There are environmental trade-offs in both worlds. In the Positive scenario, less flooding increases the soil salinity by about 30%, due to less flushing effects, but this is compensated with salt tolerant crops and better management techniques, resulting in a fourfold net increase in rice productivity. Thus, food security and economy are not impacted, but environmental quality is degraded. In the opposite, Negative world, soil salinity slightly decreases due to the annual monsoon flushing of the salt out of soil. However, rice production collapses by about 80% due to the frequent flood damage, elevated temperature limitations and lower potential yields of traditional rice varieties compared to higher yielding varieties of the Positive world. Also, while environmental quality improves with more sediment deposition and lower salinity levels under the Negative world, traditional farming practices could have negative implications on the local economy. Of course, there are plausible futures which sit between these scenarios and these can be explored by the use of the modelling.

There are similar contradictions within and between income and inequality trends.

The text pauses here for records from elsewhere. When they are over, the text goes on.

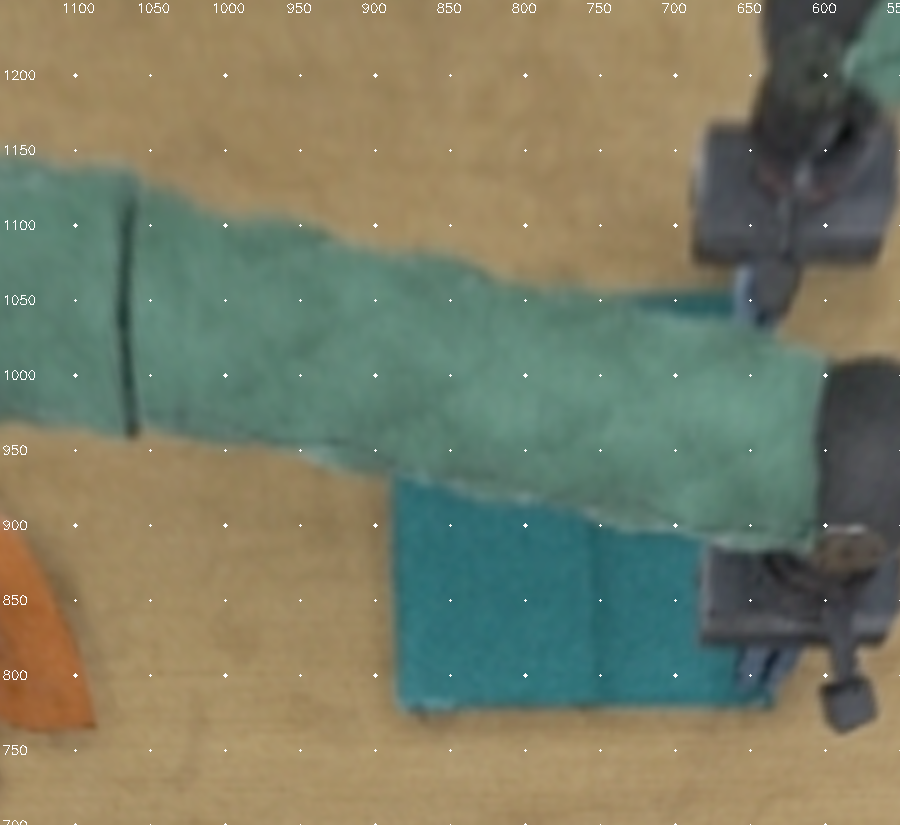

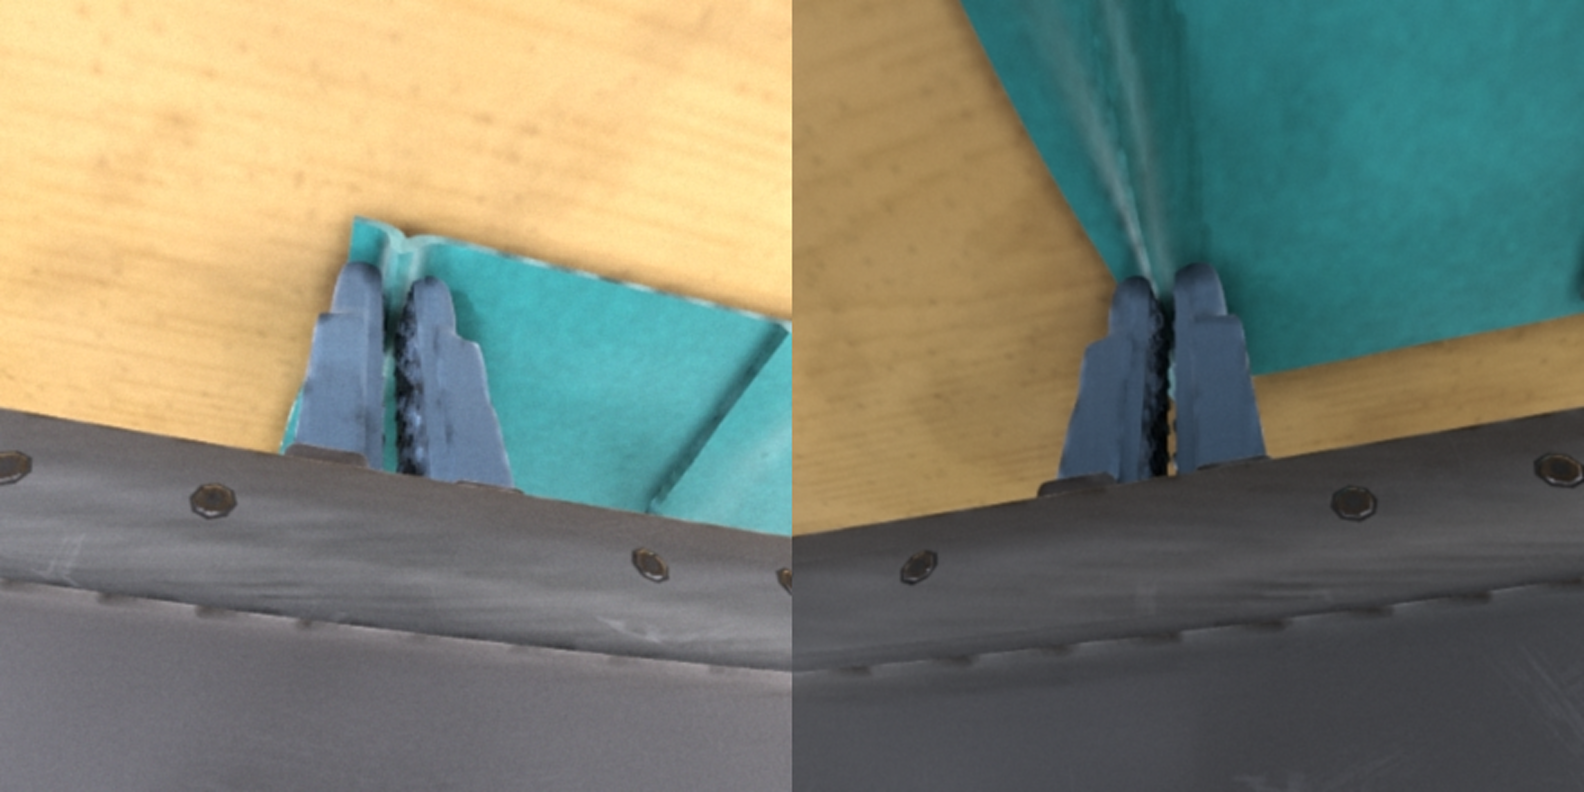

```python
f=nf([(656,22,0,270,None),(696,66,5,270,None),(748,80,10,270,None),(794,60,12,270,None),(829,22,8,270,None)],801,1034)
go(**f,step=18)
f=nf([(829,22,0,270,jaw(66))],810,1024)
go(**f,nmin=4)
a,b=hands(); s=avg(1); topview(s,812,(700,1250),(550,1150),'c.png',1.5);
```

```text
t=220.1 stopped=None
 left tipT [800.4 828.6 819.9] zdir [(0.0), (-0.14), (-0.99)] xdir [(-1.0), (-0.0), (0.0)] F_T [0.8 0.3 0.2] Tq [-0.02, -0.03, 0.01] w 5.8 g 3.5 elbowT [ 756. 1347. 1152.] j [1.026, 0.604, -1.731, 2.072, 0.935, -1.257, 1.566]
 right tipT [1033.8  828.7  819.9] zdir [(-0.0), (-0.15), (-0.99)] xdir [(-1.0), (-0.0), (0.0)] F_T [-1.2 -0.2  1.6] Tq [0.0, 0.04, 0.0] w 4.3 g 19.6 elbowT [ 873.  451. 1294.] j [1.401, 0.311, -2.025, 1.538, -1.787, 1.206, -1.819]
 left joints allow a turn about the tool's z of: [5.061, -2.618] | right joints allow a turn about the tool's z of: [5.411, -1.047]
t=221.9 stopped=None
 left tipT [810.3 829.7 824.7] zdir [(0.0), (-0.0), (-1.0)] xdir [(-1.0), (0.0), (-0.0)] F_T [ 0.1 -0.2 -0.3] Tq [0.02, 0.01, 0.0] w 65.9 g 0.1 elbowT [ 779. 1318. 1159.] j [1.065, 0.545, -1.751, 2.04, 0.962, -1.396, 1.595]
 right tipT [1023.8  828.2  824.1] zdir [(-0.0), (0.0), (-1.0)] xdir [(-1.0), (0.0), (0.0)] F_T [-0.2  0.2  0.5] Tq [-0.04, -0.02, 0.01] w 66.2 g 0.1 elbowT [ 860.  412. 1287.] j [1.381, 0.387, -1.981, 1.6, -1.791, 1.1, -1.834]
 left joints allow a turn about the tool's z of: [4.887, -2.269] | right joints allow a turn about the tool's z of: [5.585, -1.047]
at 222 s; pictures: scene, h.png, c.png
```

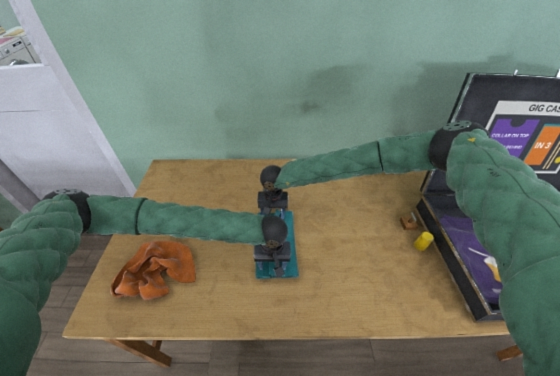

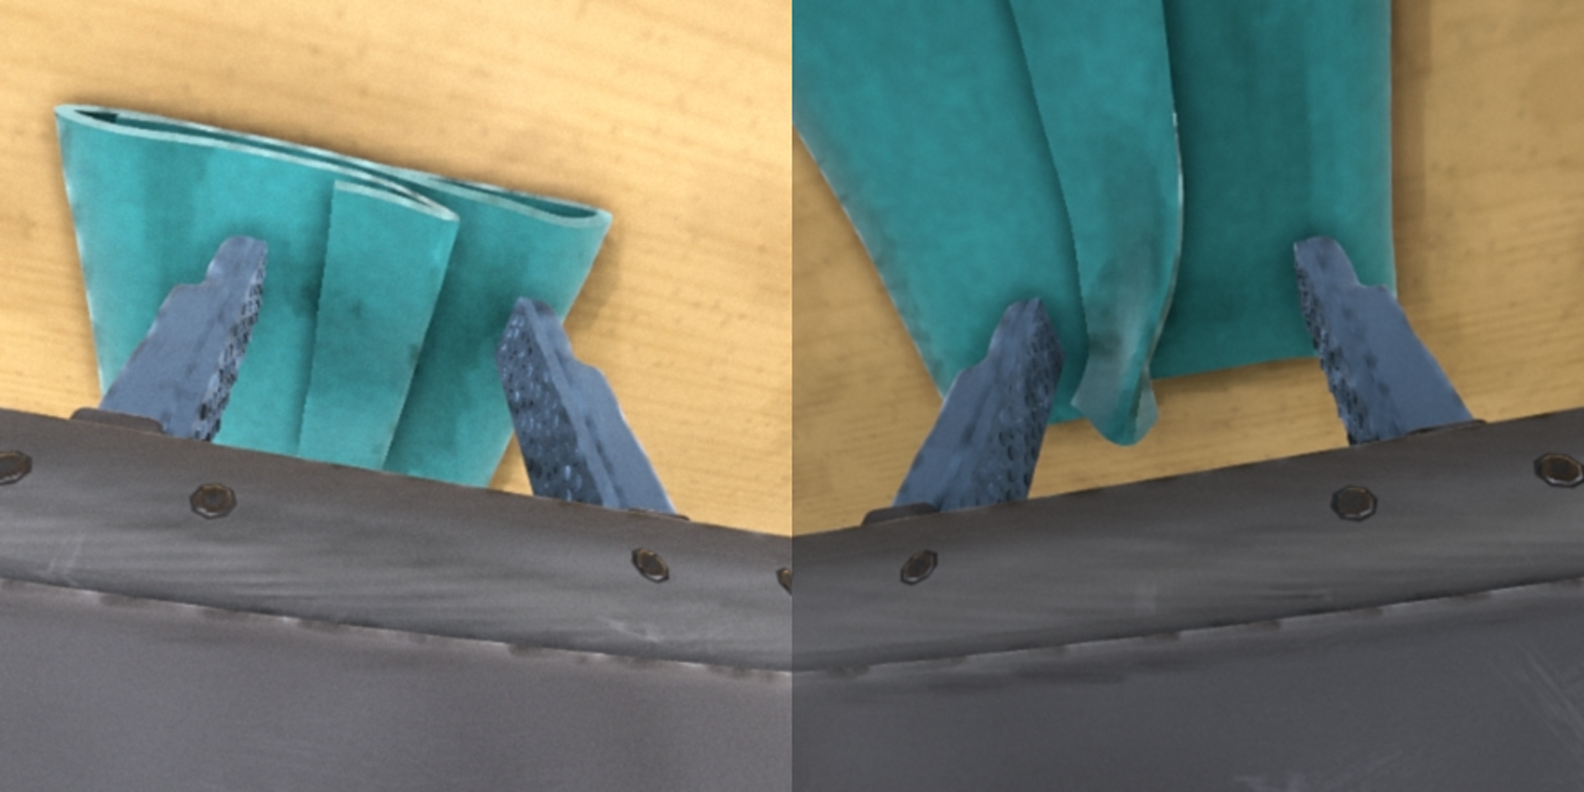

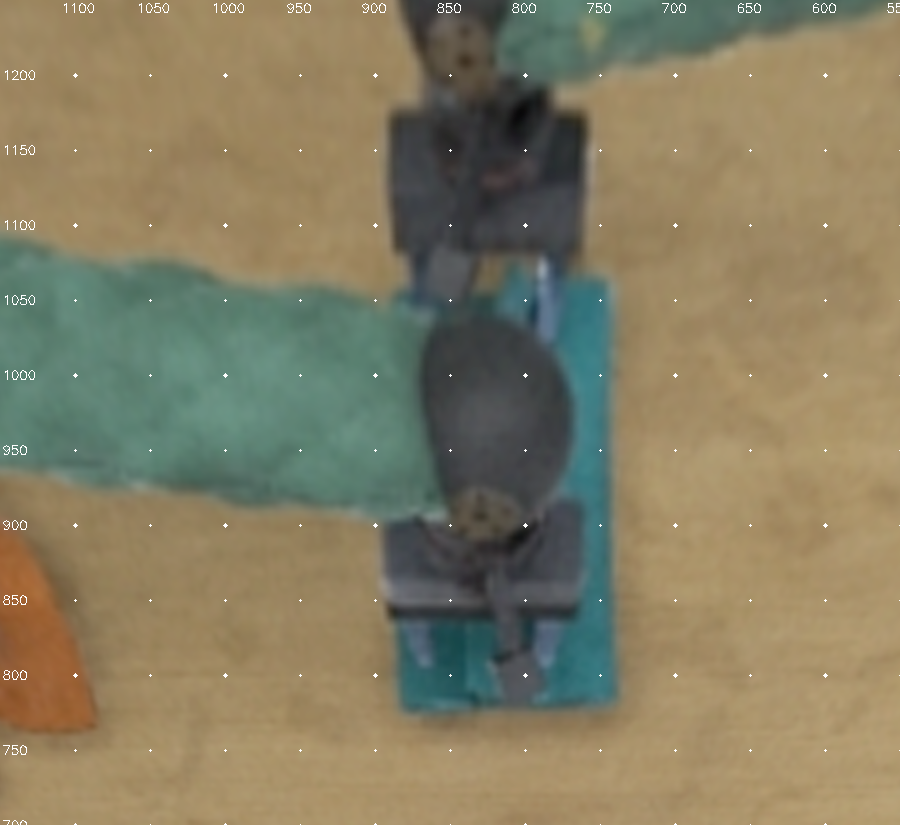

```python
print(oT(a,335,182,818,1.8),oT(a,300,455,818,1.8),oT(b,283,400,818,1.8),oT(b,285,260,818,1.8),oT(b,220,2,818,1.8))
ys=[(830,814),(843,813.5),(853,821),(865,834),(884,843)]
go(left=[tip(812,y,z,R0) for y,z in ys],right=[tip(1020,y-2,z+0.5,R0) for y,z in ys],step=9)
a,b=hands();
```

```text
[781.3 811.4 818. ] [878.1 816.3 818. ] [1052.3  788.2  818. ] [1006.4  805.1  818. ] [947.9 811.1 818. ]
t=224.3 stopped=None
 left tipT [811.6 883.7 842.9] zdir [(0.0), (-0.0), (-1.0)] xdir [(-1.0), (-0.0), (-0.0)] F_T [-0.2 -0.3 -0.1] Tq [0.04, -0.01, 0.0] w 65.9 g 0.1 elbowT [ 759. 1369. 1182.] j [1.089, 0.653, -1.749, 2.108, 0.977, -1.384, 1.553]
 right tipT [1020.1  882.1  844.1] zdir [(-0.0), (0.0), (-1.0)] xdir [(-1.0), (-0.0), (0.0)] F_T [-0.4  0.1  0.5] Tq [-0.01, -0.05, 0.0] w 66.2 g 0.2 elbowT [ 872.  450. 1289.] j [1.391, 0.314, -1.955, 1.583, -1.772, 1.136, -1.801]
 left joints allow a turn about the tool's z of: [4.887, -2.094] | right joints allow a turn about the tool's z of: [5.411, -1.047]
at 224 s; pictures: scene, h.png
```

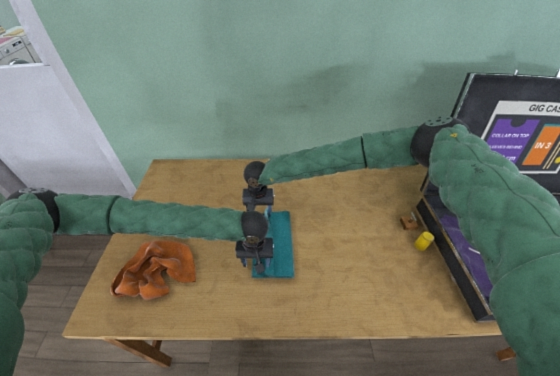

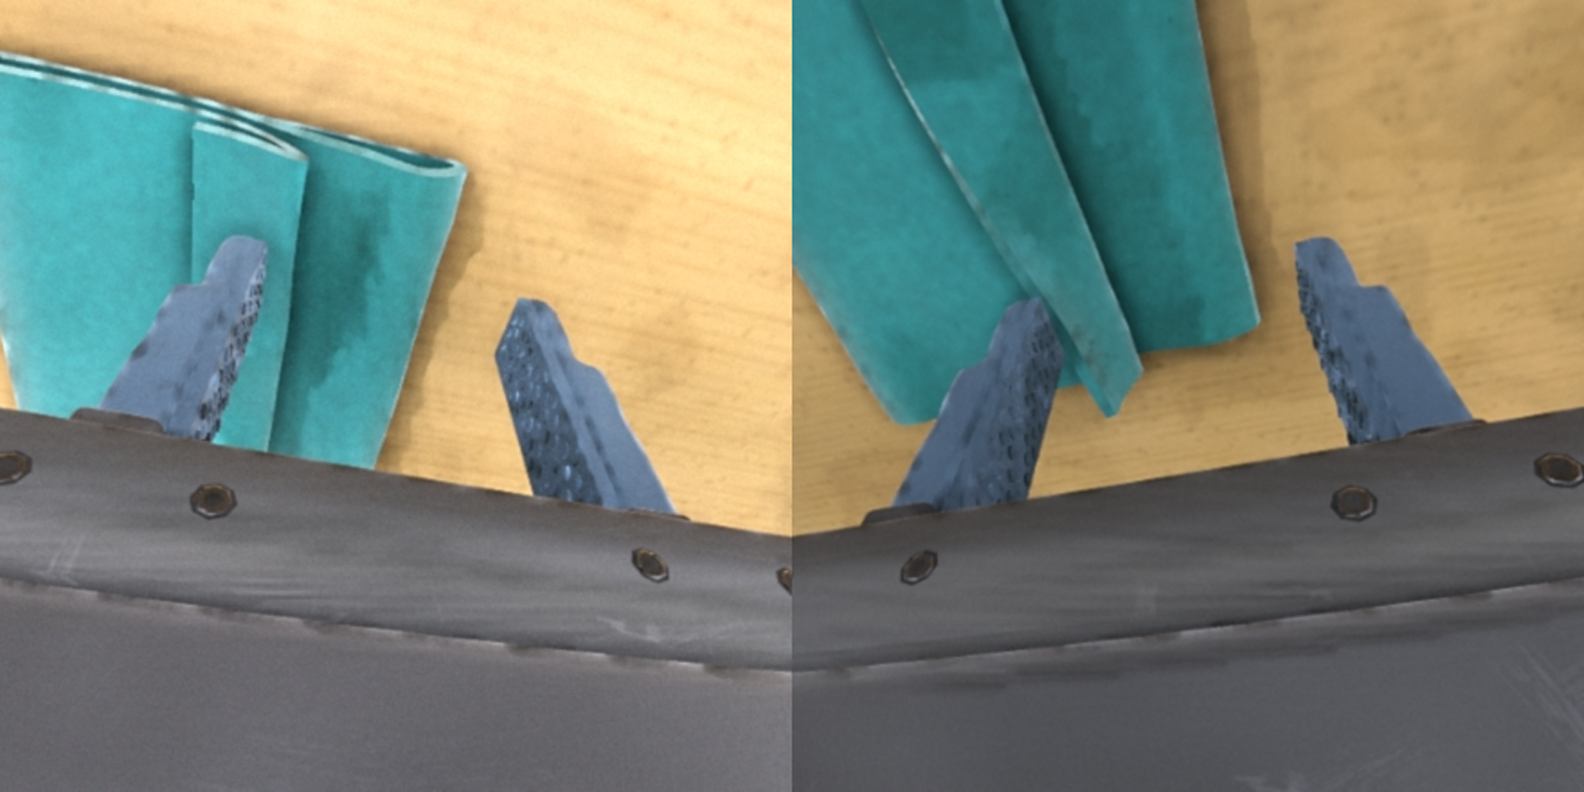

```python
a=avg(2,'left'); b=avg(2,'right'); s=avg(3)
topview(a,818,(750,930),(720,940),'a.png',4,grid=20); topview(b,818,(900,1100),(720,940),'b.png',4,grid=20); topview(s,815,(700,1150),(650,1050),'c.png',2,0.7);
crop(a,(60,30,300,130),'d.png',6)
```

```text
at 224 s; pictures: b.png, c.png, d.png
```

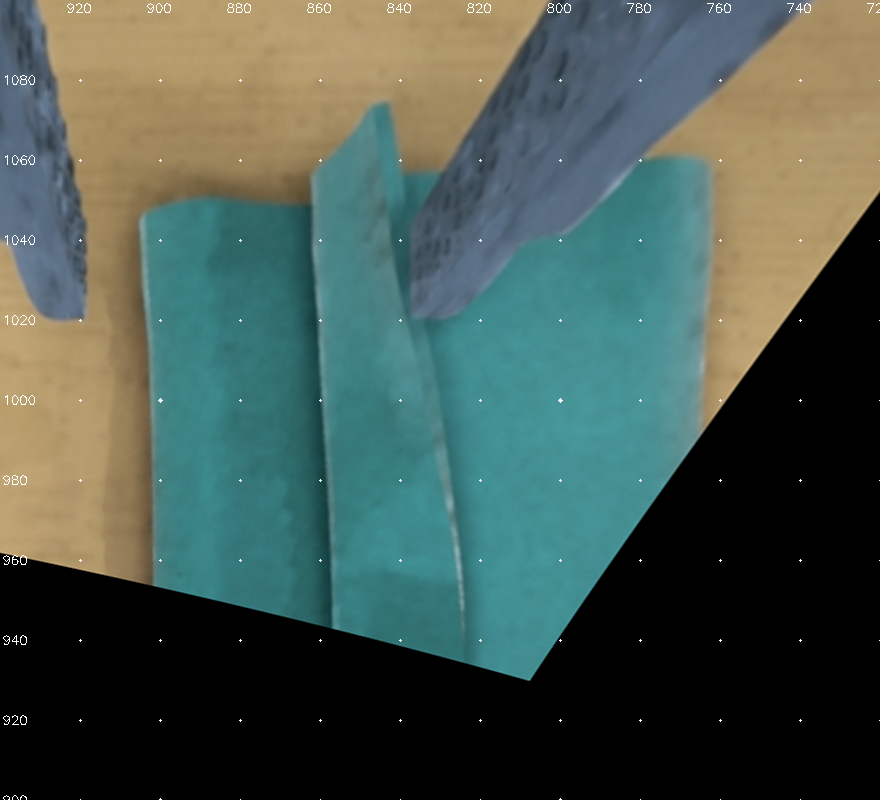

Most noteworthy is that while GDP per capita increases significantly in the Positive world so does inequality indicating that the income gap within society widens. This increase in inequality lies in unequal land sizes and off-farm capital investments. The more land one owns, the more profit it makes under good economic conditions, whereas the economic growth of the poor and landless is slower. Hence the income gap widens. Income inequality is significantly lower in the Negative world where a lower per capita growth is experienced, but it is more equitably distributed. When the simulated household consumption rates are compared with the extrapolated trend of the upper poverty line of Bangladesh (BBS 2011), an increasing percentage of the Negative world population remains classified as in poverty. This indicates that poverty can persist even when the GDP per capita growth occurs, particularly where manufacturing and services form an important aspect of the local economy. Thus, targeted policies and development programs are required to provide a safety net and support for the poorest households and regions in any of the futures.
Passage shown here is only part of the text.